そして、天皇は、天皇制下の民主主義へと、進むというのが、松本氏の、意見である。

昭和天皇は、アメリカの短波放送を聞いていたというから、驚く。
そして、アメリカの論調に対して、非常に敏感に反応していたという。

マッカーサーとの、会見を、アメリカが、どのように、報じていたかを、天皇は、御心配されていた。

そして、その内容に、天皇のファシズムと、民主主義アメリカの対決という、図式を持って、対応していたことに、天皇は、憤慨する。

自分があたかもファシズムを信奉するが如くに思わるることが、最も堪え難きところなり、実際あまりに立憲的に処置し来たりしためにかくのごとき事態となりたりともいうべく、戦争の途中において今少し陛下は進んでご命令あたりしとの希望を聞かざるにはあらざりしも、努めて立憲的に運用したる積もりなり。戦争についても極力避けることに努力し・・・
木戸幸一内大臣書簡より 読みやすく書き直した

天皇は、出来る限り、立憲的な君主として、内閣が決めたことを、ベトーと言わず、裁可したと、弁明する。

天皇システムからすれば、外の文明はいかに新しいく、強大であろうとも、いずれは滅びてゆくのである。日本文化としての天皇システムは外の新しい文明を手に入れることによって、みずからの文化をすこしは変容させつつ、それによって日本文化が滅びない方法をとるのだ。
松本

上記は、明文である。
まさに、日本が、滅びることがないのは、天皇システムに置ける、他の文明摂取にある。
であるから、敗戦後の、アメリカ文明、デモクラシーも、受け入れていった、天皇システムである。

だから、
アメリカの短波放送を聞いて、皇室に政治的権力があるらしく見ゆるは不得策なり、と、考えれば、内大臣府は「廃止する方」がいいと、いうのである。
松本

この内大臣府の廃止を提案した11月2日、昭和天皇はアメリカの空軍司令官アレキサンダー・P・セベルスキー将軍を引見して、次のようにいった。

各国が航空機によって親善を進めればいい。
徳川義寛「侍従長の遺言」

と、なる。

これが敗戦二ヶ月半後の昭和天皇の発言であることを思うと、かれは敗戦さえもすでに新しい文明として受け入れてしまっている、という気がする。戦闘機もふくめて、飛行機を現代文明の一つの表徴と考えれば、天皇はそのアメリカの新しい文明との戦争に負けたのだと捉え、セルベスキー将軍に戦争のみならず、これからの国際親善は飛行機によるものだな、と確認していたのである。
松本

これを、知ると、敗戦後の日本を、真っ当に立て直したのは、天皇であると、確信する。
誰もが、敗戦により、呆然としていた際に、天皇は、すでに、新しい世界と時代を読み取っていたのである。

この、余裕。
そして、この国の先行きを、眺めて、時代の一こまを、生きるという、自覚を持たれた、昭和天皇の存在により、本当に、日本は、救われたのである。

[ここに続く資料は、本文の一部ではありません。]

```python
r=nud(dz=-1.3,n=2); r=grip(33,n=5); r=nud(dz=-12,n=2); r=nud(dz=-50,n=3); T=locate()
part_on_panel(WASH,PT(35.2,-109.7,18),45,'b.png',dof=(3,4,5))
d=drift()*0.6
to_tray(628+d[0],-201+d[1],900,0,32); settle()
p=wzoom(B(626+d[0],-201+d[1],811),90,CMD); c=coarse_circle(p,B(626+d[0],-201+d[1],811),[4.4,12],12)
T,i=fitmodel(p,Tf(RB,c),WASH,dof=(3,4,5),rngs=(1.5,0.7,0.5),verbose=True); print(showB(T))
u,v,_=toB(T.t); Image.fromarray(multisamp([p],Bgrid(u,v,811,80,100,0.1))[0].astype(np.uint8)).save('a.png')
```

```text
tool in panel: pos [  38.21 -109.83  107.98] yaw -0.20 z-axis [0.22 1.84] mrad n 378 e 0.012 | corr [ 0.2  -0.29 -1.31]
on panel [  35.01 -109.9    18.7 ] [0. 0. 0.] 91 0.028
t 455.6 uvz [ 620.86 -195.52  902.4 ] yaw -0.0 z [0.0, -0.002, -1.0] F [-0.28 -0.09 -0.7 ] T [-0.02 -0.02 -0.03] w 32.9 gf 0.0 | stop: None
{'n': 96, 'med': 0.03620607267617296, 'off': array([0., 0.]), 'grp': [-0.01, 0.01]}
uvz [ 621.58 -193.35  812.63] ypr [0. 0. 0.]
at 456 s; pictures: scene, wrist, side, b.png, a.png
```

天皇の問い掛けは、敗戦の原因を航空機に求めたものでありながら、かれの発想はすでにその外の文明を受け入れていく方向においてなされている。
松本

日本文化の永続性こそが皇室の存在意義である、といってもいい。
松本

さらに、占領軍と、戦後民主主義が、天皇に要求したのは、皇室が明治維新の前に戻り、日本文化の永続性を象徴するに留まらず、日本国の象徴であり日本国民統合の象徴であることを、求められるのである。

昭和天皇は、そこで、天皇、および皇室の変換を、一身に背負われたのである。

そして、昭和天皇は、空っぽな、存在になったわけではなかった。
より一層、国民の支持を受けて、目に見えない、君主としての、権威を敢然として、有したのである。

天皇の存在は、その時代に合わせて、臨機応変、融通無碍・・・
しかし、その権威には、何の曇りもなかった。

天皇がいらっしゃれば、こそ、どんな思想も、宗教も、日本では、思う存分に、言論を自由に出来たのである。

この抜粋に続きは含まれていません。